L’affaire affaiblit la position de la ministre du Travail, chargée par le président Macron de négocier un des chantiers phares de son mandat : la réforme du Code du travail. Les représentants des syndicats, qui saluent quasi-unanimement son expertise et ses qualités de négociatrice, ont exprimé leur souhait de la garder comme interlocutrice.
- Une défense affaiblie par les révélations
Les révélations successives du Canard Enchaîné, de Libération et du Monde mettent à mal la défense de Muriel Pénicaud. L’audit réalisé par EY et dont Libération a eu connaissance affirme que "la mise en concurrence n’a pas eu lieu concomitamment entre les trois prestataires contactés", que "le périmètre du marché à propos duquel les trois fournisseurs ont été consultés a semble-t-il été modifié", qu’il "n’y a eu aucun bon de commande, aucun devis réalisé, aucun contrat signé, aucune facture", et que cette situation pourrait "engager la responsabilité pénale des auteurs".
Or, selon l’édition du 3 juillet de Libération, ce n’est qu’une version tronquée de cet audit qui a été transmise au conseil d’administration de Business France, fin 2016, dans laquelle les manquements soulignés par EY sont minimisés, voire totalement absents, permettant ainsi à Muriel Pénicaud de ne pas être inquiétée en interne.
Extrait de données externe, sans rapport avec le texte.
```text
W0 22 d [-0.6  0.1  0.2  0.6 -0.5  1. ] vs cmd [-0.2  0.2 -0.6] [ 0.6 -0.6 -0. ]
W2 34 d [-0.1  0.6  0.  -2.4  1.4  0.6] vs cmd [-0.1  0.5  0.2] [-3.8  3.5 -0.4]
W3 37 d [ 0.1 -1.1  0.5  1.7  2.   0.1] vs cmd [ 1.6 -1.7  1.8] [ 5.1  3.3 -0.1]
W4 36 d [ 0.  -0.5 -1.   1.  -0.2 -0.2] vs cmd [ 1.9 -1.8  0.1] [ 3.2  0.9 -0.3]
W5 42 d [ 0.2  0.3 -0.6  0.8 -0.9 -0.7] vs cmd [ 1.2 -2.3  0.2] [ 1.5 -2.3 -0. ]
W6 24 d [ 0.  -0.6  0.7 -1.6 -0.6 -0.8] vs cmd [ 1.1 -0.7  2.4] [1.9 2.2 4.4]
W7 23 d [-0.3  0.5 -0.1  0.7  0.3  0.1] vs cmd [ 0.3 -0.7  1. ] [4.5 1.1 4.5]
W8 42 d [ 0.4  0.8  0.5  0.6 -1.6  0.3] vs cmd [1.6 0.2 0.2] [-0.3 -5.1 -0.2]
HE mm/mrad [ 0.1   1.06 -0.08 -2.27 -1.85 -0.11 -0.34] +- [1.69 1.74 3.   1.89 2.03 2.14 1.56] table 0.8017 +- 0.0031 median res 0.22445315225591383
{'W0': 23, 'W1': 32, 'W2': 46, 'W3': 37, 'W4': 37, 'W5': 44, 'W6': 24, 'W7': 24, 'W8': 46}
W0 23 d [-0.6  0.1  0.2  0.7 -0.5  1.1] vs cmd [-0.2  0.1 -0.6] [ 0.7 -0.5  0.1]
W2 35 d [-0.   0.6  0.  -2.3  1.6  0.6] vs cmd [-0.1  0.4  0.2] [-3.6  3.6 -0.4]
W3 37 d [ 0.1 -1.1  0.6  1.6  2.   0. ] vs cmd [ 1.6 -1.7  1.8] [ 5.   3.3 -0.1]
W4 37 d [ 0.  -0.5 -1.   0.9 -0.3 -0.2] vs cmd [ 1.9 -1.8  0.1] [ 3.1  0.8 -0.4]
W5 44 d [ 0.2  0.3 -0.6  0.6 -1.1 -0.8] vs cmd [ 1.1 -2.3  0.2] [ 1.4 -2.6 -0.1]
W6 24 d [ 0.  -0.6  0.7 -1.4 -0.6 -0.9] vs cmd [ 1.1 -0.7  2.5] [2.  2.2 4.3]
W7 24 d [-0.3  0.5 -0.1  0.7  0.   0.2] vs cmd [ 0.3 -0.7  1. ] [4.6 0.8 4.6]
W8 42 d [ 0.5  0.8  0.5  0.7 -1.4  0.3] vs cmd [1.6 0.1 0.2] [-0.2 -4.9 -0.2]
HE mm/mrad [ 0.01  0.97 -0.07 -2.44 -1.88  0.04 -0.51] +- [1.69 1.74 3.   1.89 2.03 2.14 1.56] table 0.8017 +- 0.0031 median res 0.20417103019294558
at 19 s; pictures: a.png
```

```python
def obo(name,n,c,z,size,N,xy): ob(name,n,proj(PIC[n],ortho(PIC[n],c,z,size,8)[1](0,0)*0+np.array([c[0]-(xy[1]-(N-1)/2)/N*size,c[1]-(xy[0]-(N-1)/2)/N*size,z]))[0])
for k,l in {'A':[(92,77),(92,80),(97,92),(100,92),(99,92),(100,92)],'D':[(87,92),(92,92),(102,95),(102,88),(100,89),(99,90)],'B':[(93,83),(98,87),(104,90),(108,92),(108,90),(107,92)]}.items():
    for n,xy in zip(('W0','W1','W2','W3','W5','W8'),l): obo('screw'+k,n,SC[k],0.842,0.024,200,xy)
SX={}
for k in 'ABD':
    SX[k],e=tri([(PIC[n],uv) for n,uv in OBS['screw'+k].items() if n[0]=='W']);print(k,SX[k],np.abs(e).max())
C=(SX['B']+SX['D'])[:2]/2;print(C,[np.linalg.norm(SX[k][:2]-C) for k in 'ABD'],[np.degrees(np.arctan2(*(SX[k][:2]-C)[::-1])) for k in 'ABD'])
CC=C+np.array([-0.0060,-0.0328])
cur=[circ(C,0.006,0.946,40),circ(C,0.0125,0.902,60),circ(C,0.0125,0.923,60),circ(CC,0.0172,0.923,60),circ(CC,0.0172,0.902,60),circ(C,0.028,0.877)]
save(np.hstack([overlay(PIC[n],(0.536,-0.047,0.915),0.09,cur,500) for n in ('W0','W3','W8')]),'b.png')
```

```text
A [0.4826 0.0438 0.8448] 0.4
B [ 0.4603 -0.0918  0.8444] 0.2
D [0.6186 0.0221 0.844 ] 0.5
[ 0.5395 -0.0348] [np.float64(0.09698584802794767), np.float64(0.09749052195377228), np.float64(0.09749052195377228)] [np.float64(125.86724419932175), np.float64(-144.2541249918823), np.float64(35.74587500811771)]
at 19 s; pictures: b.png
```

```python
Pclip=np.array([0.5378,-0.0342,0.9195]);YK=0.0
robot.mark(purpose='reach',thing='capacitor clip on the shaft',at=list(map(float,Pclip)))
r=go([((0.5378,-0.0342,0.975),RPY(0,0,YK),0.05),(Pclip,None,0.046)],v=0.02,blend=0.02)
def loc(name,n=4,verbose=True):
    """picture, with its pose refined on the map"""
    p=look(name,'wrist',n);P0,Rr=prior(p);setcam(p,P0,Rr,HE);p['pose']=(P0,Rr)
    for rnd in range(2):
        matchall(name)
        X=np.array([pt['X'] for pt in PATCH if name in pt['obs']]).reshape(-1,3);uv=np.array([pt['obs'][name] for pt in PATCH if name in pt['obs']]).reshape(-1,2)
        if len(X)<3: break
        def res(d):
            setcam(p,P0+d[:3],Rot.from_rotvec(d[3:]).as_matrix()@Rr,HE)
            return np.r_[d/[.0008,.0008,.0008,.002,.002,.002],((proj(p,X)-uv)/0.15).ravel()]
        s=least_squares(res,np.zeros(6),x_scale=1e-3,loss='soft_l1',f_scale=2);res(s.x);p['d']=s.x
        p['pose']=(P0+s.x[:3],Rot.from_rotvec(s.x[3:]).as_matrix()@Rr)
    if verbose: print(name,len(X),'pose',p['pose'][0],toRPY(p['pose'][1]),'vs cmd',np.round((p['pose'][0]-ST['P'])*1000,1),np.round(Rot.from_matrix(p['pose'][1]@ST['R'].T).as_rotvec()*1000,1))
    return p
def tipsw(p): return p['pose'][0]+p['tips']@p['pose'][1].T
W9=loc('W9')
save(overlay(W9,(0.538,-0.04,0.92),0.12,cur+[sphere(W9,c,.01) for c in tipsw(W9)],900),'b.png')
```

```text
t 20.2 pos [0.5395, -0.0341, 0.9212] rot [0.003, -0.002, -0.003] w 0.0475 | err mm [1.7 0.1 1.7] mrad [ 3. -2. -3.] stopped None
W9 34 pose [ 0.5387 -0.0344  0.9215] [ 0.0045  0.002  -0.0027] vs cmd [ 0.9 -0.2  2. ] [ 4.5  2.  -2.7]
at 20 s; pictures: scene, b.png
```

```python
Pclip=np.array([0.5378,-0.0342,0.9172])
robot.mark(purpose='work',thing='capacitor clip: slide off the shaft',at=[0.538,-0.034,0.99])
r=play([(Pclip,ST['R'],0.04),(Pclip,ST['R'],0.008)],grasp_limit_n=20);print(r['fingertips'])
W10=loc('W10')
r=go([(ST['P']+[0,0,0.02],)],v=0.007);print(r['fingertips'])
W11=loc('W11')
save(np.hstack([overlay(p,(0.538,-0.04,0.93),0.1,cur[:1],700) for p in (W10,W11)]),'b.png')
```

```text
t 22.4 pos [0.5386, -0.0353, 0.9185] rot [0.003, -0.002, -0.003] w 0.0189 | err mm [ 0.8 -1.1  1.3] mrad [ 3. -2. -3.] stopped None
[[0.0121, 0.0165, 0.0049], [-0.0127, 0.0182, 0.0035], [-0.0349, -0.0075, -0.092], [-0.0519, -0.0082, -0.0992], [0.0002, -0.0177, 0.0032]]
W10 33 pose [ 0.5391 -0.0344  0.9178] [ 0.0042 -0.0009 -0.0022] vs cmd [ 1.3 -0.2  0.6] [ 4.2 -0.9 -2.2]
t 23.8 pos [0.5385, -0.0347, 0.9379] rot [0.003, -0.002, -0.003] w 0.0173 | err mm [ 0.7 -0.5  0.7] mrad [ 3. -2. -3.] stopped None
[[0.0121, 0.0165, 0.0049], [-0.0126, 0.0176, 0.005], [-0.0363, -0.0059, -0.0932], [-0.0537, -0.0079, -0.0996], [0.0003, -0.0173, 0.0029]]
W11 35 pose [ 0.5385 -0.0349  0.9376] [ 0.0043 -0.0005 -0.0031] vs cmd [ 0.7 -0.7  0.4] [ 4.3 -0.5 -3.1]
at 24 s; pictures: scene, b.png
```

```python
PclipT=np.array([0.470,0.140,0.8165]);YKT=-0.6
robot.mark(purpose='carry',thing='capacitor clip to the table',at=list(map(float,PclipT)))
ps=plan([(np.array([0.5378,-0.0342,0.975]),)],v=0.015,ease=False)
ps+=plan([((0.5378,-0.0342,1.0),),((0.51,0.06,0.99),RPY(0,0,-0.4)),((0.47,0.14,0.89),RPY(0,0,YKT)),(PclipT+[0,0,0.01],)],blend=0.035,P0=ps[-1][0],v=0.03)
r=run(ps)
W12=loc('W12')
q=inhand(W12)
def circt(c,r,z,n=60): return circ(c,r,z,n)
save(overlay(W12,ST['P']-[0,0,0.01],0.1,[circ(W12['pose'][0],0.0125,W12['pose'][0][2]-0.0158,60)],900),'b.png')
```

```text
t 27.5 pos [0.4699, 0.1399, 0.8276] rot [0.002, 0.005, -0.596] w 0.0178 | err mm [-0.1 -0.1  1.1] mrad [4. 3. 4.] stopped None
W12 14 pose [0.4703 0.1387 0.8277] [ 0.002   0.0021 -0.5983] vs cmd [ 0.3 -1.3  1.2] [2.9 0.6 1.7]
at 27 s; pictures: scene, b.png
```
Par ailleurs, dans son édition du 15 juillet, Le Monde affirme que l’actuelle ministre du Travail "était bien mieux informée [...] qu'elle ne veut le dire". Selon le quotidien, "de nouveaux éléments étayent le récit d'un dérapage sous la pression du cabinet du ministre Macron".
Le journal cite notamment un courriel, récemment versé au dossier, suggérant qu'elle était au courant du coût prévisionnel de la soirée dès le 20 novembre 2015. Ce jour-là, la directrice adjointe de la promotion et de la communication de Business France, Julie Cannesan, lui écrit : "Muriel, nous avons eu le cab (cabinet) Macron en ligne. [...] Parmi les points à retenir s'agissant du CES, celui-ci : Budget : 300 KEUR [300 000 euros, NDLR]", rapporte Le Monde.
D'après le quotidien, Fabienne Bothy-Chesneau, à l'époque directrice de la communication de Business France et qui a organisé la soirée French Tech Night de Las Vegas, a suggéré, lors son audition à l'office anticorruption de la police judiciaire (Oclciff), que son ancienne patronne ne pouvait être tenue dans l'ignorance des modalités d'organisation.
Elle a ainsi évoqué une première réunion "en octobre ou en novembre 2015" à laquelle Muriel Pénicaud "nous a enjoint d'aller, soulignant qu'il était important de renforcer les liens avec le cabinet Macron". Ensuite, lors de plusieurs comités de direction, "l'organisation de la soirée a été largement évoquée sans jamais soulever l'opposition de Muriel Pénicaud", a-t-elle fait savoir aux enquêteurs.